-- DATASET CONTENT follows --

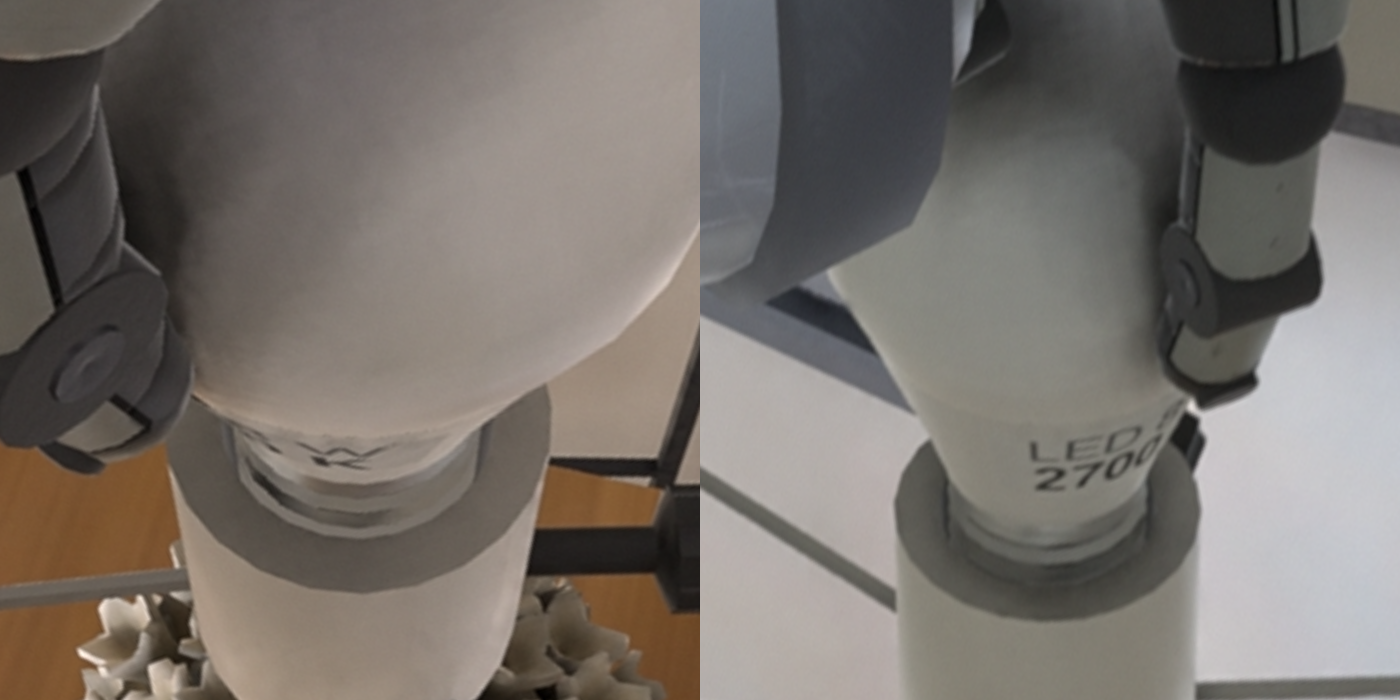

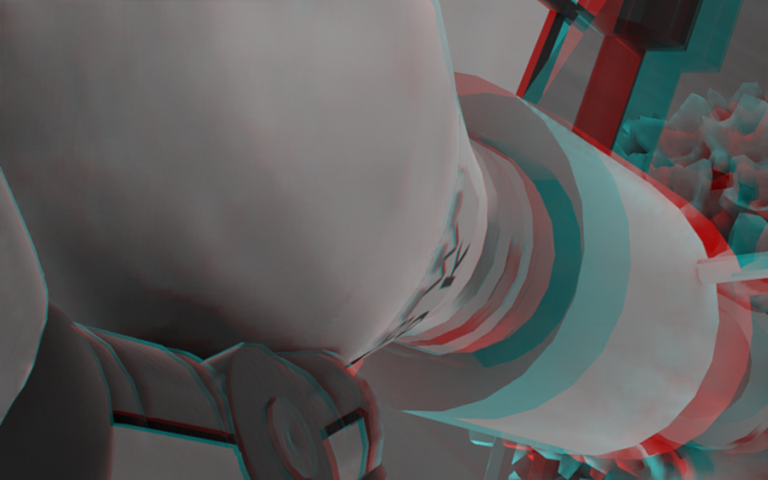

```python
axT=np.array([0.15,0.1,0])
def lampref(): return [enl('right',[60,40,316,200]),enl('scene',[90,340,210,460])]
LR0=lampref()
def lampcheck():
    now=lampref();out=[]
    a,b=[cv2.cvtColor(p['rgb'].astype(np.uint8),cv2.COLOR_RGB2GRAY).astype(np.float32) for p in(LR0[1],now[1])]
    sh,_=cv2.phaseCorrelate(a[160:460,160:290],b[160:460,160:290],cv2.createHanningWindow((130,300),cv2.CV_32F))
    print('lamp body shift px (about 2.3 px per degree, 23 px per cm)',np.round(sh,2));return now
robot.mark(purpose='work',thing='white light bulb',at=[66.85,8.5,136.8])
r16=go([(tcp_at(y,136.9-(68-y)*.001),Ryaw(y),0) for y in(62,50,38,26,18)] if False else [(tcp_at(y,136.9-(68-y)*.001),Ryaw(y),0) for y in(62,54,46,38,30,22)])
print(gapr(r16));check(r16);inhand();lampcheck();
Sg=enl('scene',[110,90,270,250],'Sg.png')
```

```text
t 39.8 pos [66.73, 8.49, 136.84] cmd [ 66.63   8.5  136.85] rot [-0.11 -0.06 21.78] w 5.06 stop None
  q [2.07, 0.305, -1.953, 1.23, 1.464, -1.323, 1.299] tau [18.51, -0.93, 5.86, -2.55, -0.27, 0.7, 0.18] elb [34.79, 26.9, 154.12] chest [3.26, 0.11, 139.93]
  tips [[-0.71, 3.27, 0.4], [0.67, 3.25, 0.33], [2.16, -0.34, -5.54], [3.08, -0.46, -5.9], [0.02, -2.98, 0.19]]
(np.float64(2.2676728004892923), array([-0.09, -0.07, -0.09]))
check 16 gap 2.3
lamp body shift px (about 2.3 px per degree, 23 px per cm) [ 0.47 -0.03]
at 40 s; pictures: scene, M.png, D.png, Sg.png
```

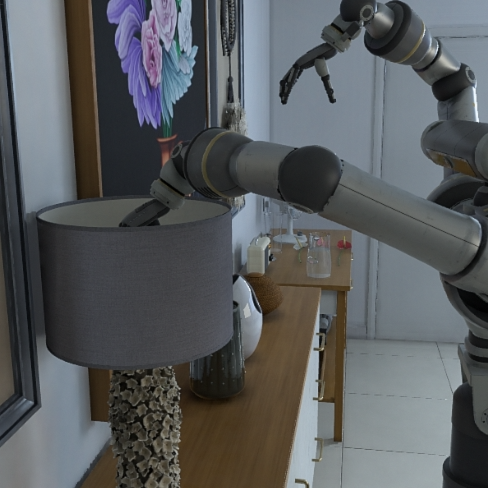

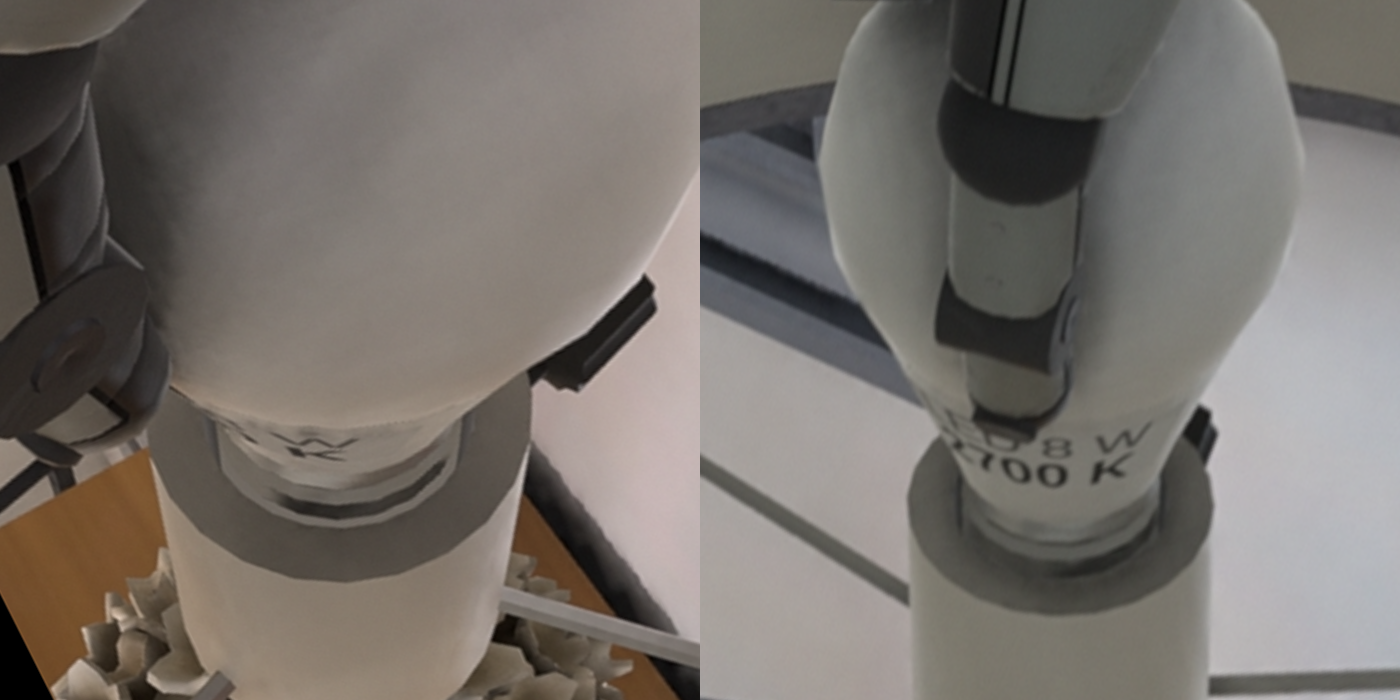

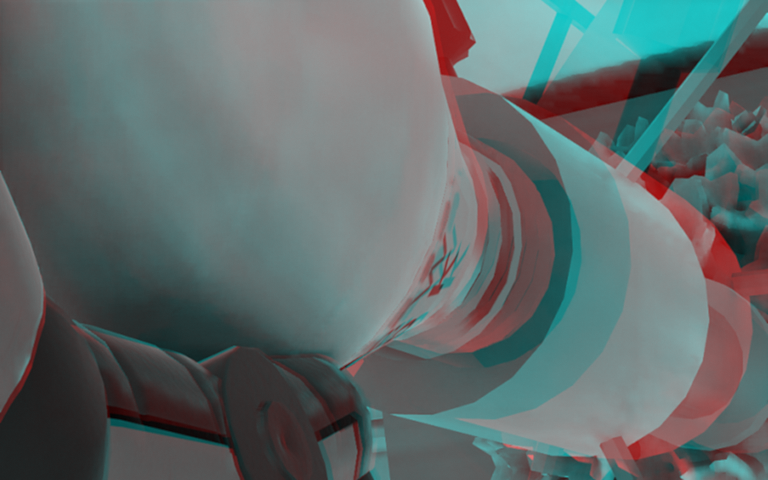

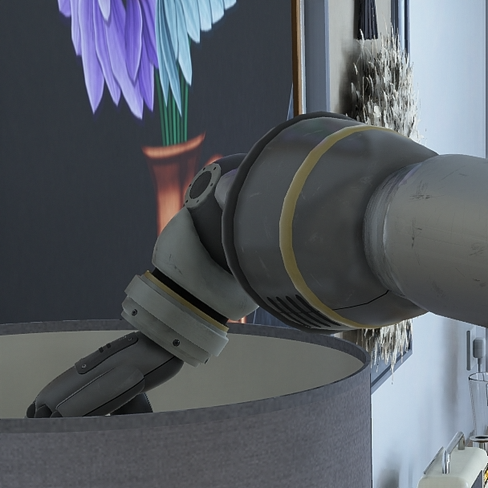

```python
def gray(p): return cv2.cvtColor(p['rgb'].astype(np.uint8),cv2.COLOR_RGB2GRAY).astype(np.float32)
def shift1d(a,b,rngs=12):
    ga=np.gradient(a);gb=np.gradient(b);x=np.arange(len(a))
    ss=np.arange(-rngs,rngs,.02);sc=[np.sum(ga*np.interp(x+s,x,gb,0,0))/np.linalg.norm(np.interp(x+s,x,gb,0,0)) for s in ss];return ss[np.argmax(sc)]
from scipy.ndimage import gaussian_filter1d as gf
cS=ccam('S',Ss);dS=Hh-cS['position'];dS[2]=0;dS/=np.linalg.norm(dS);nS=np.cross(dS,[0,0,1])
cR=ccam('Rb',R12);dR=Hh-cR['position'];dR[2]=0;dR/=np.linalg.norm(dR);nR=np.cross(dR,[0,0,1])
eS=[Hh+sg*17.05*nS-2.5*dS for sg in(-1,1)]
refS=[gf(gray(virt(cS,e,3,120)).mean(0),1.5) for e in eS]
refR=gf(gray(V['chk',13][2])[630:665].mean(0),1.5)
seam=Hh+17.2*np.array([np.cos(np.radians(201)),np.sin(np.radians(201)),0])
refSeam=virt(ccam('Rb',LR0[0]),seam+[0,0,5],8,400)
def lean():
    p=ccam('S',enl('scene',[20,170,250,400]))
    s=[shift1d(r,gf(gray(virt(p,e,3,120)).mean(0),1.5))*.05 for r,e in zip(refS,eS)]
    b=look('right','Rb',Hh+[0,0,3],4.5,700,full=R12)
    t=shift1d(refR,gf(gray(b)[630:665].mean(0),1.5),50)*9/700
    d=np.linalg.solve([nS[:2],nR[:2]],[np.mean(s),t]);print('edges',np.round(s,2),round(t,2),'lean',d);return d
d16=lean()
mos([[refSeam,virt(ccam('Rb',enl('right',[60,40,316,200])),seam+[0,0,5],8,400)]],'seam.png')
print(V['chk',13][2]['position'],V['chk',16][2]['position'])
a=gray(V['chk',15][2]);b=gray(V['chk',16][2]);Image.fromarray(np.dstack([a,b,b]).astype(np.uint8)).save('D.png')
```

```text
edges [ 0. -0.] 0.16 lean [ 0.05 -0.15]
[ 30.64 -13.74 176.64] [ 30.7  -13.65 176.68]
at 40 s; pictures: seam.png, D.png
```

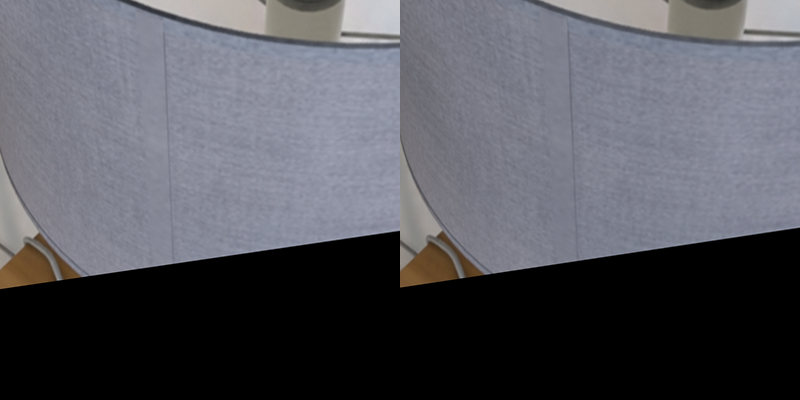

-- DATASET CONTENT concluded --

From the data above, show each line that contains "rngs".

def shift1d(a,b,rngs=12):
    ss=np.arange(-rngs,rngs,.02);sc=[np.sum(ga*np.interp(x+s,x,gb,0,0))/np.linalg.norm(np.interp(x+s,x,gb,0,0)) for s in ss];return ss[np.argmax(sc)]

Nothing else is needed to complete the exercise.